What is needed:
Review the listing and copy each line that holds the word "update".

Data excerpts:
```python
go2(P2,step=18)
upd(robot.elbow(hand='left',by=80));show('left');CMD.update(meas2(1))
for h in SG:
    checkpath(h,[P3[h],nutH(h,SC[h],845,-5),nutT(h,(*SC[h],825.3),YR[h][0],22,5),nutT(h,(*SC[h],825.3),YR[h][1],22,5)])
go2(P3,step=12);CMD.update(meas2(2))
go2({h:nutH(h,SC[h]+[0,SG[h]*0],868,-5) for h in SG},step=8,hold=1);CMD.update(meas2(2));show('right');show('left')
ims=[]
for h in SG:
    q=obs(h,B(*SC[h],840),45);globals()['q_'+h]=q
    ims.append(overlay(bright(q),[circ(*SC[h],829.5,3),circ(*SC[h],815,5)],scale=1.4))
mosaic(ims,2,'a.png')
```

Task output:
upd(robot.elbow(hand='left',by=80));show('left');CMD.update(meas2(1))
go2(P3,step=12);CMD.update(meas2(2))
go2({h:nutH(h,SC[h]+[0,SG[h]*0],868,-5) for h in SG},step=8,hold=1);CMD.update(meas2(2));show('right');show('left')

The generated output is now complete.